Qui de mieux que Michel Morange pour aborder ce sujet ? Ancien directeur du Centre Cavailles d’histoire et de philosophie des sciences de l’École normale supérieure, biographe de Louis Pasteur et auteur notamment d’ouvrages sur l’histoire de la biologie moléculaire, ce professeur érudit a voulu mettre ses connaissances au service du lecteur afin de dresser un bilan précis de la pratique vaccinale, des balbutiements aux progrès actuels. Ces derniers sont mis en parallèle avec les autres avancées médicales (anesthésie, asepsie, chimiothérapie, pharmacologie), qui collectivement permettent d’améliorer la lutte contre les agents pathogènes, de mieux en mieux connus. Ce livre est ainsi découpé en quatre parties.

Dans le premier chapitre, Michel Morange nous fait remonter le temps vers les tâtonnements à l’origine de la grande épopée vaccinale : de la variolisation à la vaccination, avec les apports d’Edward Jenner, de Louis Pasteur et de Robert Koch. Ces avancées médicales furent dans un premier temps empiriques, puisque le mécanisme par lequel le système immunitaire est impliqué dans la vaccination n’était pas connu à cette époque.

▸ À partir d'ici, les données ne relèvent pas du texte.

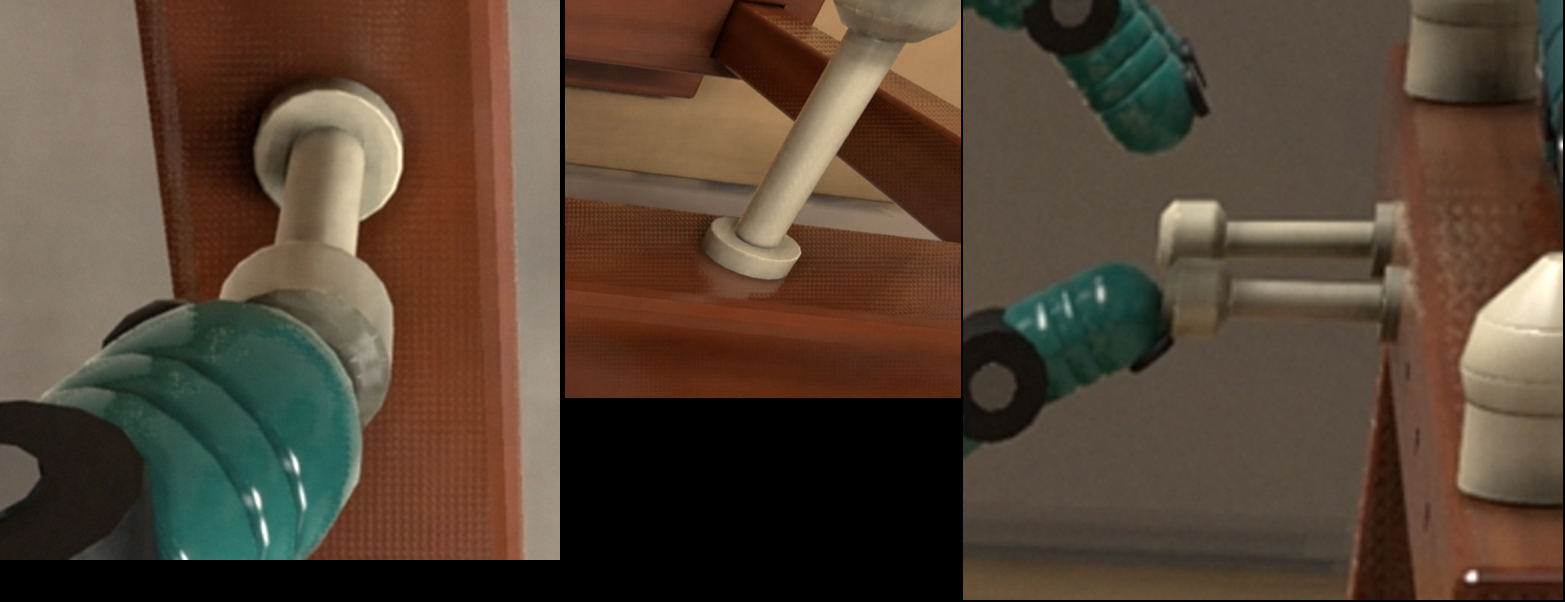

Dans le second chapitre, l’auteur nous entraîne dans la frénésie des découvertes vaccinales du début du XXe siècle. À l’encontre du célèbre proverbe qui va piano va sano, la précipitation dans la conception de nouveaux vaccins comme ceux contre le choléra, la tuberculose, la fièvre jaune ou la poliomyélite ne s’est pas faite sans impasses, tâtonnements et parfois accidents médicaux liés à la méconnaissance du fonctionnement du système immunitaire. Les premiers adjuvants sont utilisés dans les vaccins à anatoxines. Parallèlement, les découvertes médicales progressent : les antibiotiques sont découverts, avec leurs effets curatifs immédiats, des armes chimiques utilisées lors des conflits mondiaux ont trouvé d’autres applications comme agents anticancéreux. Dans la guerre contre les pathogènes, la recherche avance.

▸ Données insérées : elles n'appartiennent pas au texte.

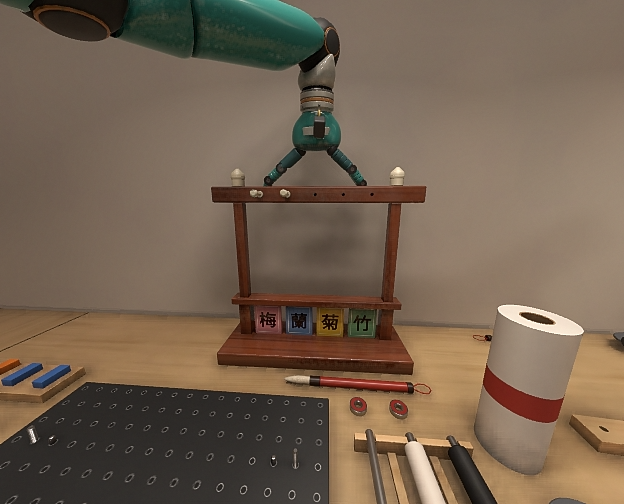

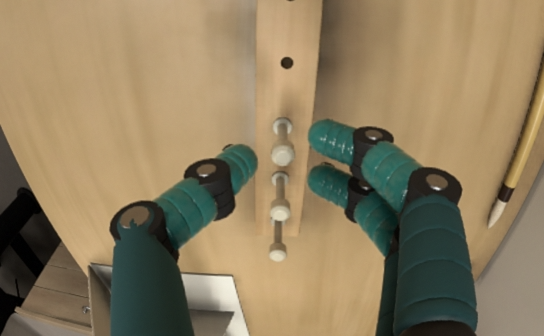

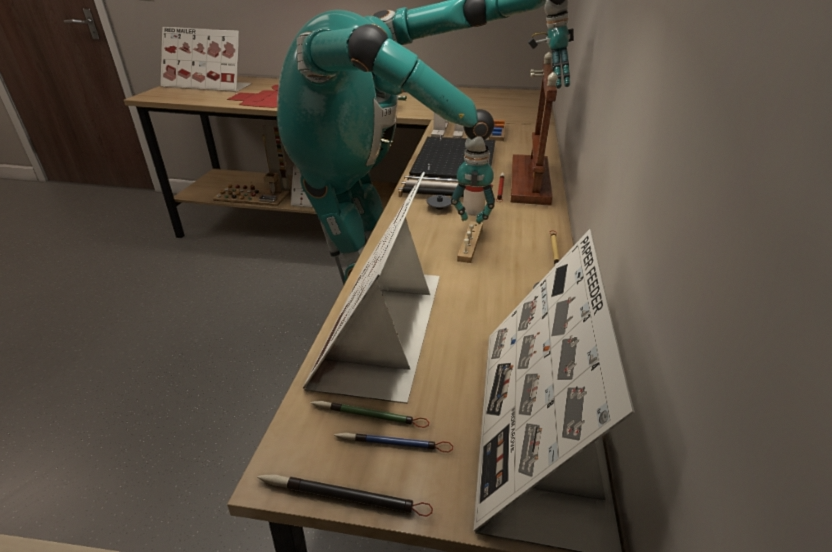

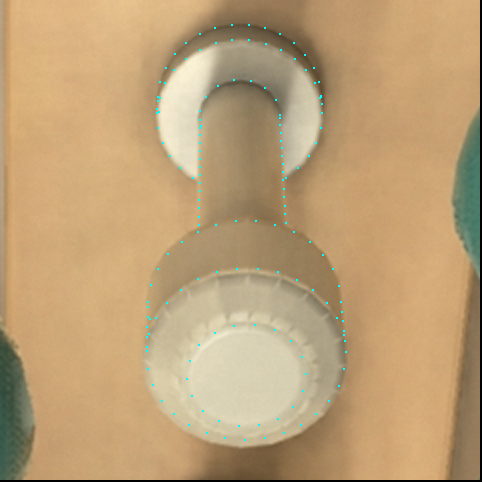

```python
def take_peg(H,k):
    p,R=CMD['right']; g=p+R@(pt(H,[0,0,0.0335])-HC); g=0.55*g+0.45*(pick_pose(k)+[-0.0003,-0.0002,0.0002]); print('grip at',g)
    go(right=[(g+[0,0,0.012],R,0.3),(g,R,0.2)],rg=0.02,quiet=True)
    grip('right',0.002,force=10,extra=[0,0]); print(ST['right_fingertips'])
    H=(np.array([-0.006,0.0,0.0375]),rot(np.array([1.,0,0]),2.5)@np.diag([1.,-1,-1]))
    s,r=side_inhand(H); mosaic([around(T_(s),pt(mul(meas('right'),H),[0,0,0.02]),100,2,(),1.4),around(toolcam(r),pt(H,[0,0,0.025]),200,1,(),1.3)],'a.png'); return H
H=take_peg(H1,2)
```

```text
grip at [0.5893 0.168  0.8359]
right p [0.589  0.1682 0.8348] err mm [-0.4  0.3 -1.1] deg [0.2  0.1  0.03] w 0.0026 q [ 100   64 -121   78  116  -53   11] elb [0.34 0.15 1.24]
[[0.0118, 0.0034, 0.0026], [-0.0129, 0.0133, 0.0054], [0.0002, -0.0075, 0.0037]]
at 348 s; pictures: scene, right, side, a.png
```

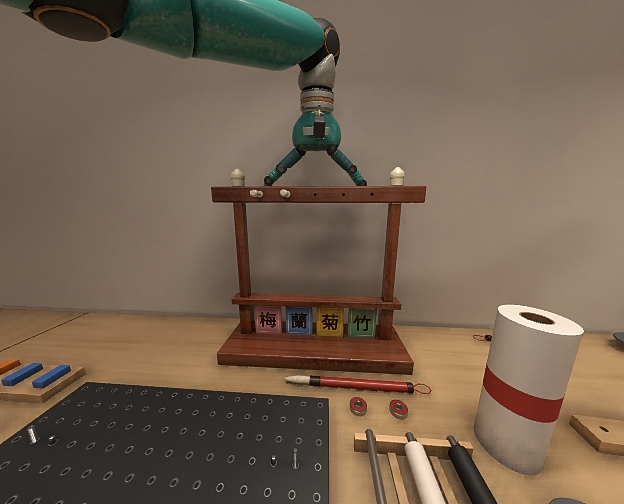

Le troisième chapitre aborde la « révolution moléculaire » alors que les connaissances en immunologie, comme système de défense de l’organisme, s’incrémentent : compréhension de la diversité des anticorps, de l’origine et des spécificités des lymphocytes T. Si les vaccins à ADN n’ont pas été aussi efficaces qu’espérés, les progrès ont été plus satisfaisants sur les vaccins à ARN, notamment dans les thérapies anticancéreuses. La pandémie de Covid-19 a mis ces vaccins en lumière puisque c’est la stratégie qui s’est avérée efficace pour vacciner contre le SARS-CoV-2, bénéficiant également de recherches vétérinaires depuis 2015 environ.

Enfin, la notion de doute est développée dans le dernier chapitre. En effet, les vaccins se distinguent d’autres médicaments par leur visée préventive et non curative. Généralement, une personne malade acceptera de prendre un médicament pour guérir, même si celui-ci peut avoir des effets secondaires. Ces mêmes effets indésirables suscitent davantage de craintes lorsqu’il s’agit des vaccins, puisque le bénéfice peut quant à lui être incertain (peut-être que la personne vaccinée ne rencontrera jamais le pathogène dans sa vie) et invisible (certains vaccins étant tellement efficaces qu’aucun symptôme ne sera développé). Alors que les méthodes de test de l’efficacité des vaccins ainsi que celles de production sont désormais bien cadrées et qu’ils constituent parfois la seule façon de lutter contre une maladie, les vaccins continuent à cristalliser les peurs, notamment lorsqu’ils font l’objet d’une obligation vaccinale. Michel Morange n’occulte pas les diverses interrogations et tente d’y répondre factuellement lorsque c’est possible. Certaines questions peuvent en effet rester sans réponse pour le moment. C’est pour cela qu’il est indispensable de parler de sciences avec franchise dans les médias, d’éduquer les élèves à la méthode scientifique, de ne pas se laisser influencer par ceux qui parlent fort sans pour autant connaître leur sujet. C’est pour cela que toute recherche doit se faire selon les lois de l’éthique médicale.

Comme l’écrit Michel Morange, pour convaincre, il faut démonter les ressorts du doute par des explications claires. Avec cet ouvrage, vous aurez les clés en main pour vous faire votre propre opinion, éclairée.